Ksatria Tiburius dikenal sebagai orang eksentrik yang besar. Kedua, ibunya juga ditandai oleh keanehan, yang utamanya adalah kekhawatiran yang berlebihan untuk kesehatan putranya. Tutornya memiliki keinginan yang kuat akan ketertiban sehingga bocah itu membenci semua pembelajaran. Paman yang kaya juga mengambil bagian dalam pendidikan keponakannya, berniat menjadikannya pewarisnya. Tiburius menjadi termenung dan terganggu. Ketika semua gurunya meninggal satu demi satu, dia tetap kesepian dan tak berdaya. Tiburius membeli sendiri barang-barang yang indah, kemudian dia mulai belajar bermain biola, dan mulai menulis dalam minyak.

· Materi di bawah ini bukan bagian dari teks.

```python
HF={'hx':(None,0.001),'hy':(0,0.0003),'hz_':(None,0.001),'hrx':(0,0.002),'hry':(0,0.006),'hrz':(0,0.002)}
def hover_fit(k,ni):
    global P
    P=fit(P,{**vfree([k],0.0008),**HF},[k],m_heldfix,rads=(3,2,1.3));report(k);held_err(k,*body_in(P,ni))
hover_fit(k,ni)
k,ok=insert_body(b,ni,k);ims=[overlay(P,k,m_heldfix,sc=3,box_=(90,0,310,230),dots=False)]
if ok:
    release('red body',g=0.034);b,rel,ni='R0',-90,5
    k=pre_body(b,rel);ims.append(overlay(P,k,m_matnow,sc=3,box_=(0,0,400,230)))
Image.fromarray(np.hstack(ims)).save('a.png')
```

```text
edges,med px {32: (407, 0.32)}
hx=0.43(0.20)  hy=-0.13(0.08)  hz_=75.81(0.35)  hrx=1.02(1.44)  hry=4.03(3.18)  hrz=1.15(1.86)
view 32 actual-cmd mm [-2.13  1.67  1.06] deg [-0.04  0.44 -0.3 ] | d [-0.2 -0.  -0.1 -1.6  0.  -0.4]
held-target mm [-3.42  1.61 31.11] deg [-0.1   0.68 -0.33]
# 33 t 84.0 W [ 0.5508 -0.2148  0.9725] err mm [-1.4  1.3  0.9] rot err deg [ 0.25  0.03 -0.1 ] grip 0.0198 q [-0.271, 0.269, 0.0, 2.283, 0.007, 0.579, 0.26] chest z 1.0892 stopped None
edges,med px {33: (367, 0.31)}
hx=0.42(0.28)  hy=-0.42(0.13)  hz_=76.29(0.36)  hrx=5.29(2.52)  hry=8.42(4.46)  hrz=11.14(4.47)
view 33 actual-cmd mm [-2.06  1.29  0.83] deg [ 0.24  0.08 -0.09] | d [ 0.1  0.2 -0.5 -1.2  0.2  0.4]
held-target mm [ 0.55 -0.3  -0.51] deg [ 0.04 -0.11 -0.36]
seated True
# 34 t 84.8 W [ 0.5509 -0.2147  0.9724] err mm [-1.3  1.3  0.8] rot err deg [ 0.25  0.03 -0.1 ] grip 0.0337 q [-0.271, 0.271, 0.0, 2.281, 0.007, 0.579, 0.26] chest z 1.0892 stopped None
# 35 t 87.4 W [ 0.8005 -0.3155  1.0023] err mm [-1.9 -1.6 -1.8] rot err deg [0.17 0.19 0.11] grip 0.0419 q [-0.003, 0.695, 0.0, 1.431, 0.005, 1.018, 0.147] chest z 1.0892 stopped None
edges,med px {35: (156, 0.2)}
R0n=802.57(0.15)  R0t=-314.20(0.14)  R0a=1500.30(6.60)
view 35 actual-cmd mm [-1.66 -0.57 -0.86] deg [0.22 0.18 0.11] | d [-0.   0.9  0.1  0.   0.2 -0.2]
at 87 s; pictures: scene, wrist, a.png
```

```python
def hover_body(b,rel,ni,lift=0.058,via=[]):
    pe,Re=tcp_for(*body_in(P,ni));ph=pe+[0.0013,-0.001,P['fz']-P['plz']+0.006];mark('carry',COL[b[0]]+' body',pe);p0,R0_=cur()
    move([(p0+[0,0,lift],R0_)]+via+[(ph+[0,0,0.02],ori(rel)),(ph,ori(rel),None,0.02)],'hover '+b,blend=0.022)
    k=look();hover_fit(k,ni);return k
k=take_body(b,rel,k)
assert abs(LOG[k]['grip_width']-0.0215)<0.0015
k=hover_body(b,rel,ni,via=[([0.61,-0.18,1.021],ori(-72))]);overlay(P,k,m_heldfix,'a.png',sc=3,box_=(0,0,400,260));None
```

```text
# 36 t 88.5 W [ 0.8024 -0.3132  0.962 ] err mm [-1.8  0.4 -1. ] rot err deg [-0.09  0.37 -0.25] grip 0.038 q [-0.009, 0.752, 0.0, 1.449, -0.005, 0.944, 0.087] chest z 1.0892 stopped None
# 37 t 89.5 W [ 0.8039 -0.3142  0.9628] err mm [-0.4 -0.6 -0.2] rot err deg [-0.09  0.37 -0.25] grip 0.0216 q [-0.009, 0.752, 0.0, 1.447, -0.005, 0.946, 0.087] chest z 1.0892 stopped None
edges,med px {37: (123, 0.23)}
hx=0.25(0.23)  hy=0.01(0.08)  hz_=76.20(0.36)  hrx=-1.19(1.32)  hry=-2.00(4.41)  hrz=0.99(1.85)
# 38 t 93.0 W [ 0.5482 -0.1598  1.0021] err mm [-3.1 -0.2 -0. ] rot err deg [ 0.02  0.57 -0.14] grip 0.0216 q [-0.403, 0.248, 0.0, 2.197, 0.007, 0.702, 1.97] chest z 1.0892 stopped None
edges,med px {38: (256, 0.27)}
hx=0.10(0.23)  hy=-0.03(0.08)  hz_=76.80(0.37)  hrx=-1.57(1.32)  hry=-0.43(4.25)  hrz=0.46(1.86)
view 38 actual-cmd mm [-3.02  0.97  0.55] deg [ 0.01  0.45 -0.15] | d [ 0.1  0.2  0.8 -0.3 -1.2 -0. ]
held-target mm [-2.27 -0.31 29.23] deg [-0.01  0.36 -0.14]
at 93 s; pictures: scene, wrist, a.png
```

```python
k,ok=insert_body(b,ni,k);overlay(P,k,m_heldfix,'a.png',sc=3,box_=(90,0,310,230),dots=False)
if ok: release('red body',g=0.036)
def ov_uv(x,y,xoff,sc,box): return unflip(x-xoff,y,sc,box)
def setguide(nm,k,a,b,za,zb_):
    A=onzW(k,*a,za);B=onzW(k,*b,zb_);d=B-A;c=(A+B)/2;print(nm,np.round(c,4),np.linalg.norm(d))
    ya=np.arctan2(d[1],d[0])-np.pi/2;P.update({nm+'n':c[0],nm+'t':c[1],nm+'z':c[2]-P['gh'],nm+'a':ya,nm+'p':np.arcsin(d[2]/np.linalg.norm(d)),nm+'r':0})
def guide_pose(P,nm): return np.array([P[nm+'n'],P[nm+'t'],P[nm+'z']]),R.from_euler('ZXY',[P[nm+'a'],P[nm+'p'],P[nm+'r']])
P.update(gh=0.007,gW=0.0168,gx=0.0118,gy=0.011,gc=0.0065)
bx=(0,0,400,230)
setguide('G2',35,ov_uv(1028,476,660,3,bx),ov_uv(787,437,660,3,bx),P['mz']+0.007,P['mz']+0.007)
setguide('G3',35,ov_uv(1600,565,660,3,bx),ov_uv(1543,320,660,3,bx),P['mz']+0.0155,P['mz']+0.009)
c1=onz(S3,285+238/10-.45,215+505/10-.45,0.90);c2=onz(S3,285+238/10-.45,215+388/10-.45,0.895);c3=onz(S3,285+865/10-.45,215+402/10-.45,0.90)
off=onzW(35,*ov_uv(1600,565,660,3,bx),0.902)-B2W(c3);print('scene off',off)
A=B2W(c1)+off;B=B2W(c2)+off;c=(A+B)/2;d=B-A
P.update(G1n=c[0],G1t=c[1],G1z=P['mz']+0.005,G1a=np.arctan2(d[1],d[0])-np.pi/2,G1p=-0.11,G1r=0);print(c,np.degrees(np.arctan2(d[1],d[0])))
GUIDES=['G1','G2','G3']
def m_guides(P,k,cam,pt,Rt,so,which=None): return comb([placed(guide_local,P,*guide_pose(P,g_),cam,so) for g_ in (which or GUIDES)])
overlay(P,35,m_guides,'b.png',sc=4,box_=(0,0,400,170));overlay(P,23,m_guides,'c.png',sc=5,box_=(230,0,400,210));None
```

Suatu hari, Tiburius memutuskan bahwa dia sakit parah, dan secara bertahap menghentikan semua hubungan dengan orang-orang. “Sekarang, Tuan Tiburius dapat dibandingkan dengan menara yang diplester dan bercat putih:
burung layang-layang dan burung pelatuk, yang sebelumnya berputar di sampingnya, terbang menjauh, dan dia berdiri sendiri, ditinggalkan oleh semua orang. ” Dari pagi hingga malam dia membaca buku-buku tentang obat-obatan, menemukan dalam dirinya lebih banyak dan lebih banyak penyakit baru. Tidak jauh dari Tiburius, seorang pria menetap, juga dikenal sebagai orang eksentrik. Sebagai seorang dokter kedokteran, ia tidak berlatih sama sekali, tetapi terlibat dalam pengolahan tanah dan berkebun. Tiburius menoleh padanya untuk meminta nasihat. Dokter menyarankannya untuk menikah, tetapi pertama-tama pergi ke perairan, di mana ia ditakdirkan untuk bertemu calon istrinya. Pernikahan itu tidak menarik perhatian Tiburius, tetapi perjalanan ke resor itu, sebaliknya, tampak bermanfaat, dan ia memulai perjalanannya.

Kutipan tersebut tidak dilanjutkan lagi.